Quando assumiu como CEO da Qualicorp, em novembro de 2019, o executivo Bruno Blatt tomou algumas decisões com o objetivo de modernizar as operações de uma empresa que já tinha 22 anos de mercado. Embora bem-sucedida do ponto de vista de geração de caixa, Blatt considerava que a companhia estava acomodada no quesito aquisições e ainda muito dependente de uma operação analógica. As mudanças foram radicais e imediatas. A principal delas – e talvez a mais difícil – foi trocar 60% da diretoria da empresa para oxigenar o mindset e incorporar novas estratégias ao negócio, principalmente àquelas voltadas para a digitalização. Agora, a Qualicorp anunciou um novo passo nessa jornada: a compra de uma fatia da startup de tecnologia Escale.

A negociação demorou quase um ano para ser finalizada e incluiu a compra de 35% da Escale Health, braço da startup focado no setor de saúde, e 5% da Quinhentos, holding que é dona da Escale Tecnologia e tem sede nos Estados Unidos. O investimento total é de R$ 132,6 milhões. Antes do acordo com a Qualicorp, a Escale já havia captado R$ 100 milhões de fundos internacionais, incluindo a Kaszek Ventures, Global Founders Capital (GFC) e Redpoint eventures.

O negócio faz sentido? A Qualicorp afirma que faz. A Escale utiliza a tecnologia e a análise de dados para atrair clientes com maior probabilidade de contratar uma assistência médica. Faz isso por meio de uma solução que usa modelos mais convencionais, como os adwords do Google, e um formato que chama de ativos digitais. São sites proprietários que oferecem, por exemplo, um comparativo de planos de saúde. O consumidor faz a busca e coloca alguns dados na plataforma que vão contribuir para uma recomendação mais direcionada. A Escale também desenvolve variações desses sites com foco em cada perfil de cliente. Há um voltado para o público com mais de 60 anos. Outro, para um consumidor jovem.

Essa tecnologia vai reforçar a atuação do time de vendas off-line, composto por 43 mil corretores parceiros que trabalham para a Qualicorp em um modelo de baseado em comissão. “Discutimos sobre o papel da Qualicorp do futuro. Decidimos inverter a lógica off-line e oferecer uma experiência digital desde a prospecção”, afirmou Elton Carluci, vice-presidente Comercial, de Inovação e Novos Negócios.

As próximas movimentações da Qualicorp já estão desenhadas. Além das grandes operadoras de saúde, como Bradesco, SulAmérica e Amil, nos últimos meses a empresa fechou parcerias com outras companhias regionais, como a Samp, do Espírito Santo, e a CCG, que atua em Santa Catarina e Rio Grande do Sul. Agora, são 102 operadoras dentro do ecossistema da Qualicorp. O objetivo é diversificar o portfólio de produtos e oferecer opções específicas, com preços variados. “Mais da metade dos produtos disponíveis hoje foram lançados no último ano ou são versões renovadas”, afirmou Carlucci.

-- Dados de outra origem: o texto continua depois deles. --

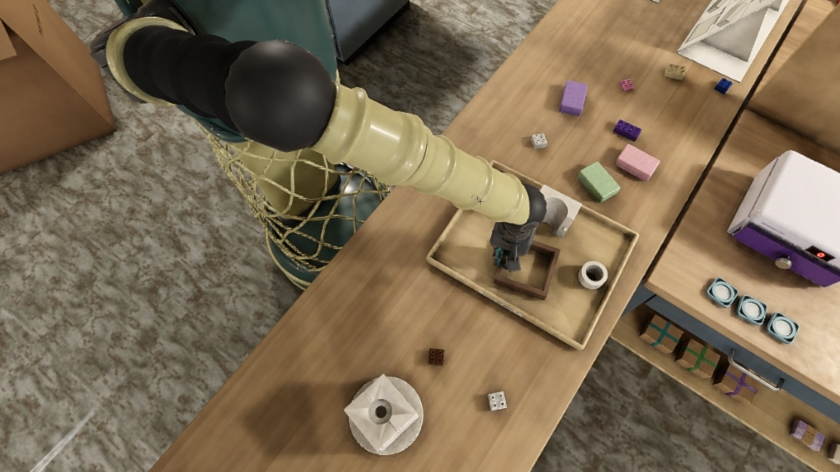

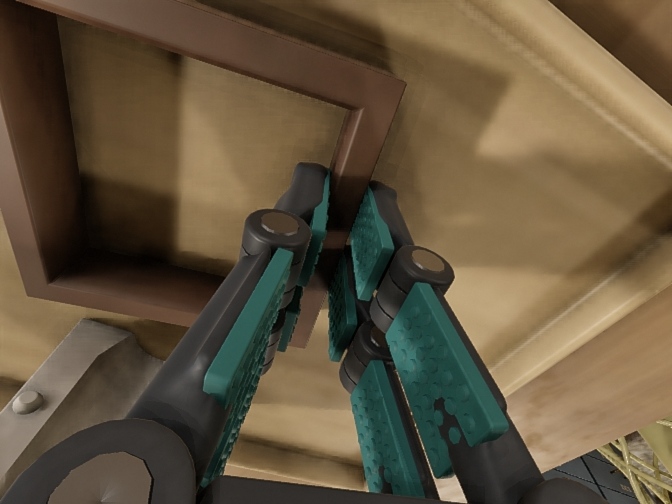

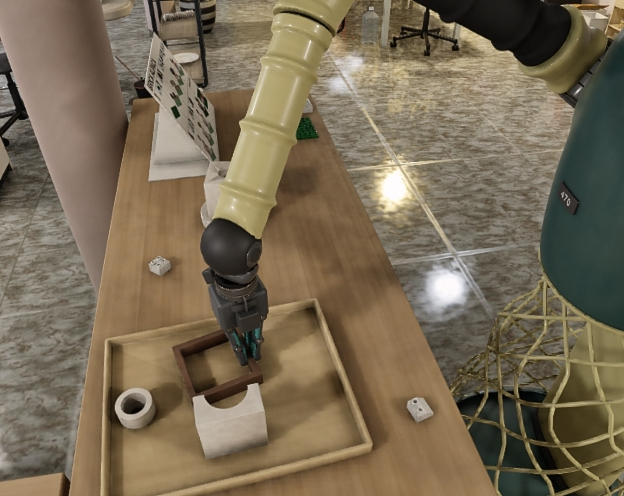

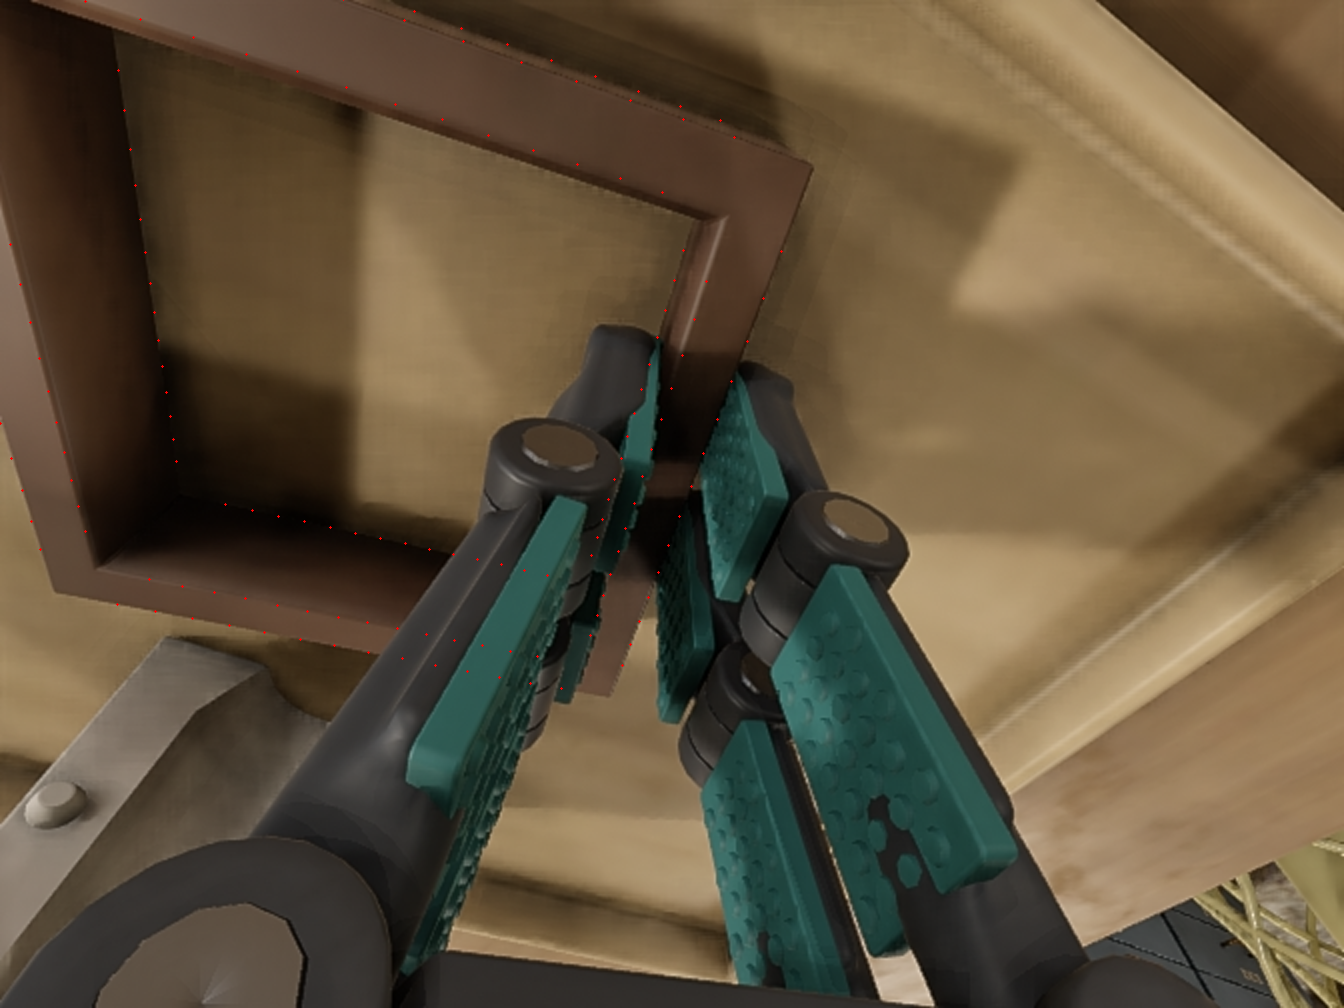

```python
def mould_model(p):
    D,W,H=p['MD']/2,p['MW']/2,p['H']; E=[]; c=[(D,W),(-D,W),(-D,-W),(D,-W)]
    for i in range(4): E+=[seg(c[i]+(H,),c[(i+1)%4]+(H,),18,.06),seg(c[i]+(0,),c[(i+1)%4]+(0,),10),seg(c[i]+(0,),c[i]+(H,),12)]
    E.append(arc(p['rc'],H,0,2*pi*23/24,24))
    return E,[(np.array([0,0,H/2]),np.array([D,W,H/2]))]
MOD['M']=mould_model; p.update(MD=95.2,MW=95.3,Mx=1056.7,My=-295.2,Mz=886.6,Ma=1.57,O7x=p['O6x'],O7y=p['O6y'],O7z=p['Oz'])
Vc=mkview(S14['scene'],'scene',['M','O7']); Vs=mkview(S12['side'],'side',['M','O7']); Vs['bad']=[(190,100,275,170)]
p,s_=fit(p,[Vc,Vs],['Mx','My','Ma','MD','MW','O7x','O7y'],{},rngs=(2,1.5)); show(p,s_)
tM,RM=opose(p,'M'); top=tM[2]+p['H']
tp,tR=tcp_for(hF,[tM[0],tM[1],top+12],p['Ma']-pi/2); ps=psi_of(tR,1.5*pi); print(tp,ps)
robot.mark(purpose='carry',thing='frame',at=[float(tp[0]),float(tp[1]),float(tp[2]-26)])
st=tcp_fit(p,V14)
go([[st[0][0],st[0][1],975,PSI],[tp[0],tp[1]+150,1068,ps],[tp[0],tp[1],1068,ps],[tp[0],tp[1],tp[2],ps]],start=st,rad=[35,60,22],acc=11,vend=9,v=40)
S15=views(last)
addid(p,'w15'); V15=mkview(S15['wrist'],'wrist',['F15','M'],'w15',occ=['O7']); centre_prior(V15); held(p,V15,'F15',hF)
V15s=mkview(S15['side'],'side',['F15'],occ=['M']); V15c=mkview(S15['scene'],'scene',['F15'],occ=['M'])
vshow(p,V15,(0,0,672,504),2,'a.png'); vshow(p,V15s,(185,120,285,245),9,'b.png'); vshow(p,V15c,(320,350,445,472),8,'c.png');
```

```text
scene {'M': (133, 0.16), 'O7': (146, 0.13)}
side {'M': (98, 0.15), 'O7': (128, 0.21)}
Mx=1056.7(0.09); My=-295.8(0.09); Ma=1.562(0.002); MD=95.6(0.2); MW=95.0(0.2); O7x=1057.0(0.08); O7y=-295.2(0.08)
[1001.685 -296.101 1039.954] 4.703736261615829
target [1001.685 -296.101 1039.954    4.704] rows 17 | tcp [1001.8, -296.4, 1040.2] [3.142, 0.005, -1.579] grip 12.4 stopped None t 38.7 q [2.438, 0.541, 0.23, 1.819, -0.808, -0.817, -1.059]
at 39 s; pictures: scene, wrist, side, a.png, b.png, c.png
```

Dentre os lançamentos está um plano com seguro contra desemprego, feito em parceria com a SulAmérica, que garante a manutenção do contrato por seis meses em caso de demissão ou perda de renda por autônomos.

Até o final do ano, a empresa também vai lançar um aplicativo que funcionará como um marketplace para esses novos produtos, que devem incluir ainda opções com foco em PMEs e seguros atrelados à contratação de um plano de assistência médica. “Queremos ser o maior hub de distribuição de produtos que dê acesso à saúde privada”, afirmou Blatt. “E nosso aplicativo será o one stop shop para planos de saúde.”

MERCADO Conhecida principalmente pelos planos coletivos por adesão, a Qualicorp pretende manter o foco nesse tipo de contratação, em que profissionais se reúnem, por meio de entidades de classe, e têm acesso a negociações com valores específicos. Dos 47,6 milhões de brasileiros que têm planos de saúde privados, apenas 6,3 milhões fazem parte do modelo coletivo.

Nesse cenário, a Qualicorp tem um papel relevante. Do total de 2,6 milhões de clientes da empresa, 1,5 milhão aderiram ao formato. “O segmento de planos coletivos por adesão tem um grande potencial para crescer”, afirmou Jeff Plentz, presidente do fundo Tech- tools Ventures, focado em empresas de saúde. “Mas a briga será acirrada, e essa disputa será feita no campo da tecnologia.”